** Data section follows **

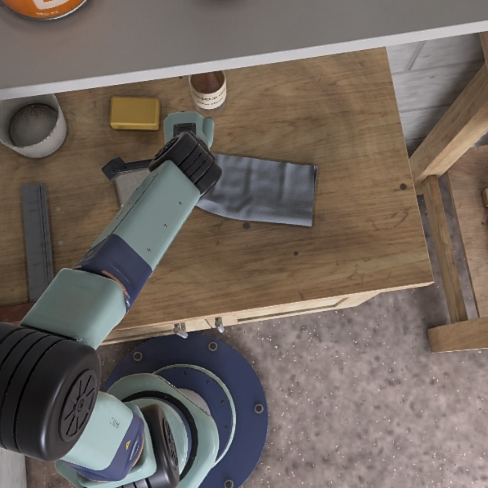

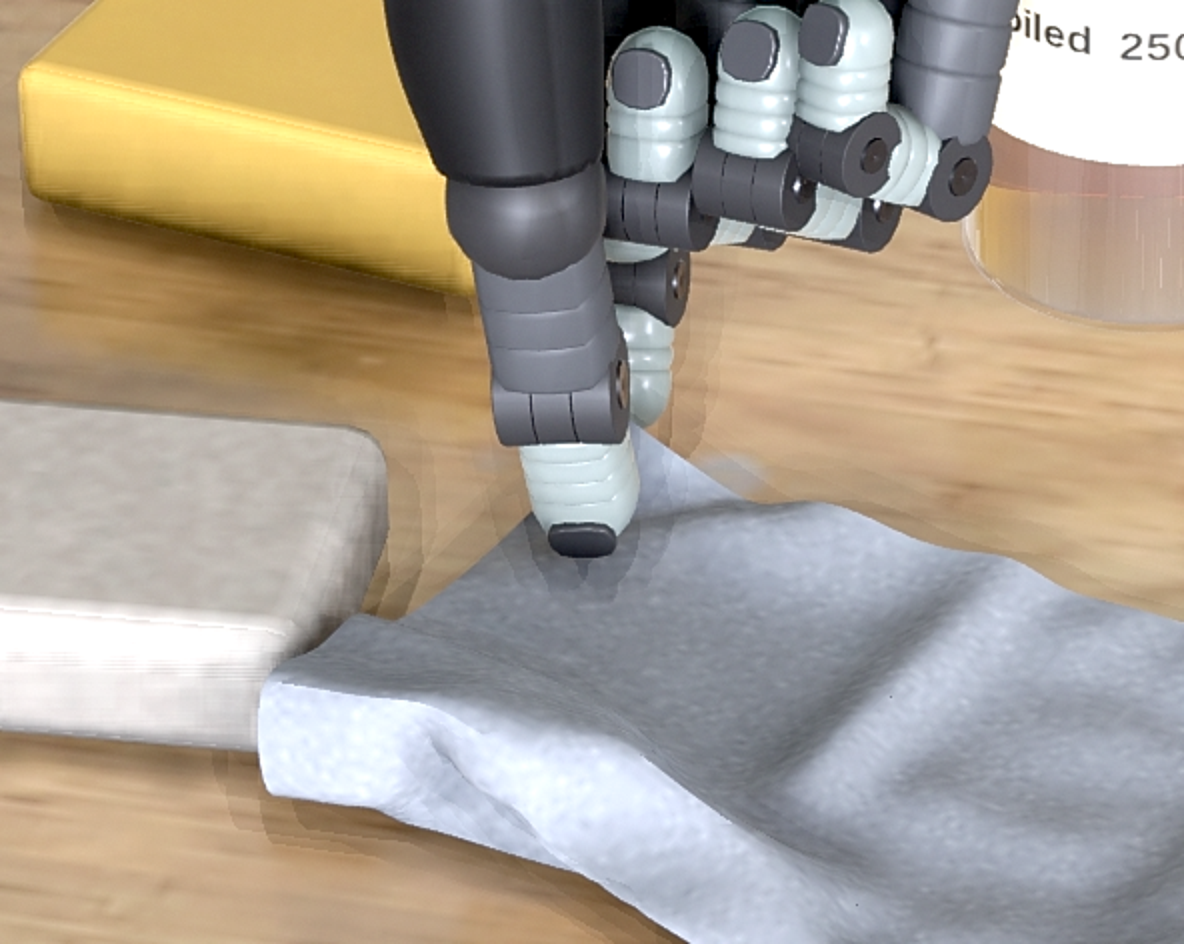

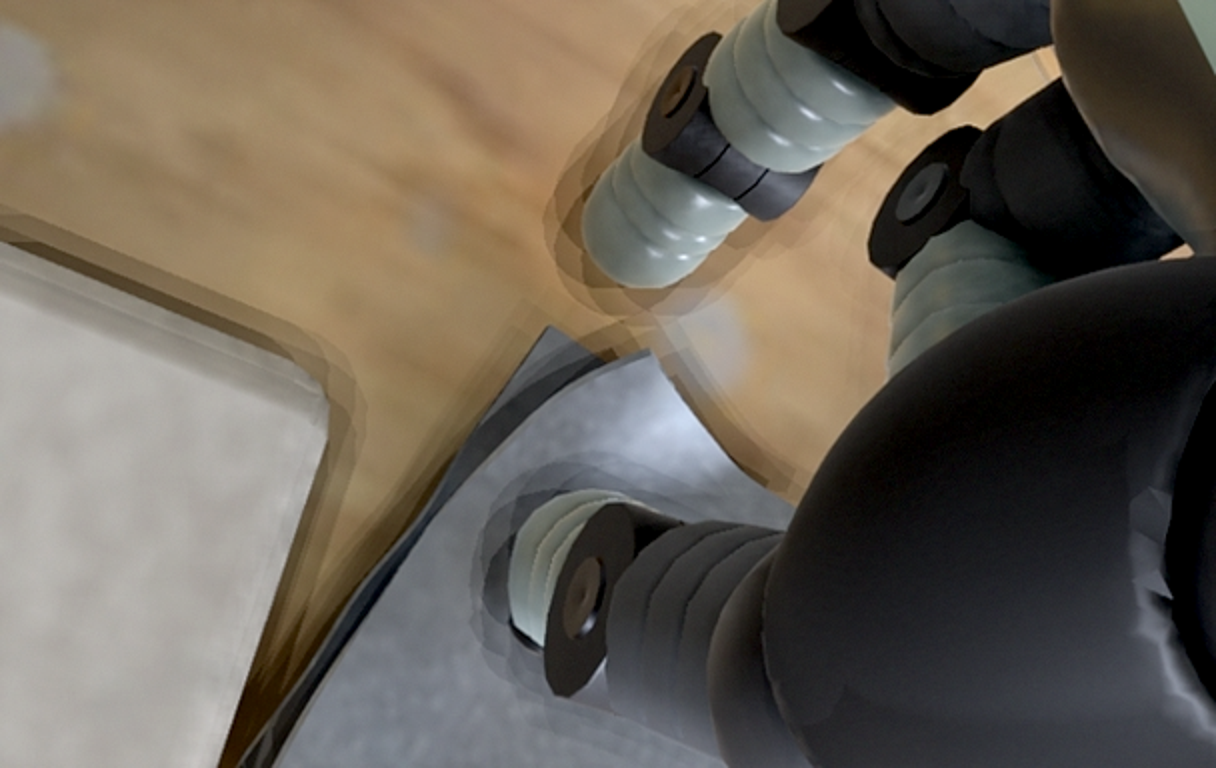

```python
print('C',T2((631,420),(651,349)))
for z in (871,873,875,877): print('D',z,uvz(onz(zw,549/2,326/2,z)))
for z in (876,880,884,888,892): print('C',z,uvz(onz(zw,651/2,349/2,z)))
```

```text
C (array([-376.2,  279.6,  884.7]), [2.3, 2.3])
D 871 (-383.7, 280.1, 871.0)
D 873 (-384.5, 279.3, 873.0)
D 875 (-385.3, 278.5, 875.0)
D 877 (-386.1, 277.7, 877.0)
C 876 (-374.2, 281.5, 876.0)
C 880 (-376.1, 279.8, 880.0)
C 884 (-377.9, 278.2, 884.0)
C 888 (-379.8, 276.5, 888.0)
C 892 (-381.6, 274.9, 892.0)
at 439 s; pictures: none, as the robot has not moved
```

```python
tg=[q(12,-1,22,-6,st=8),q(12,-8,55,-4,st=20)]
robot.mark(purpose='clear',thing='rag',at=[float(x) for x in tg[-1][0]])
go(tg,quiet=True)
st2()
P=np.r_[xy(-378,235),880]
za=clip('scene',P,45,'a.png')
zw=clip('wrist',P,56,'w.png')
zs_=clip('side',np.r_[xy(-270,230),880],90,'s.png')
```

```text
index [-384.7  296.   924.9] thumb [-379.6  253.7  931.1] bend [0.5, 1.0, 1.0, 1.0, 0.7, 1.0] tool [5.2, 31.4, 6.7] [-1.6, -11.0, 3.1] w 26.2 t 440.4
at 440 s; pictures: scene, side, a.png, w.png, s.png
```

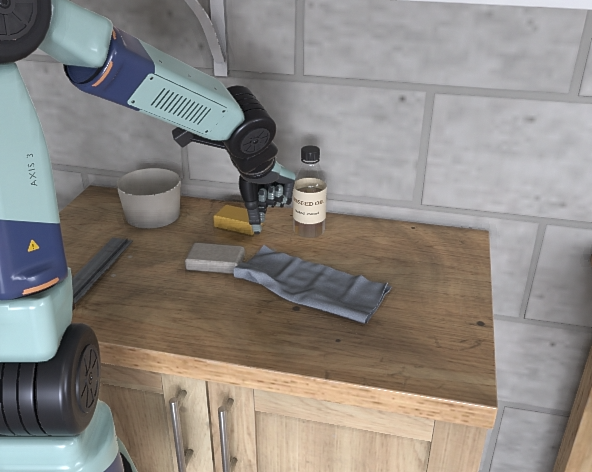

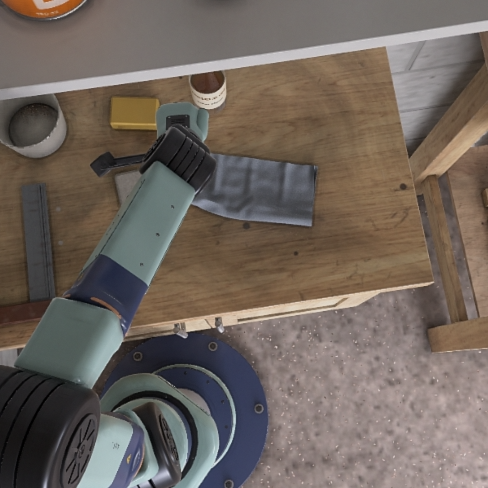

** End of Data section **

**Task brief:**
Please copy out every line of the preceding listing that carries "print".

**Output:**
print('C',T2((631,420),(651,349)))
for z in (871,873,875,877): print('D',z,uvz(onz(zw,549/2,326/2,z)))
for z in (876,880,884,888,892): print('C',z,uvz(onz(zw,651/2,349/2,z)))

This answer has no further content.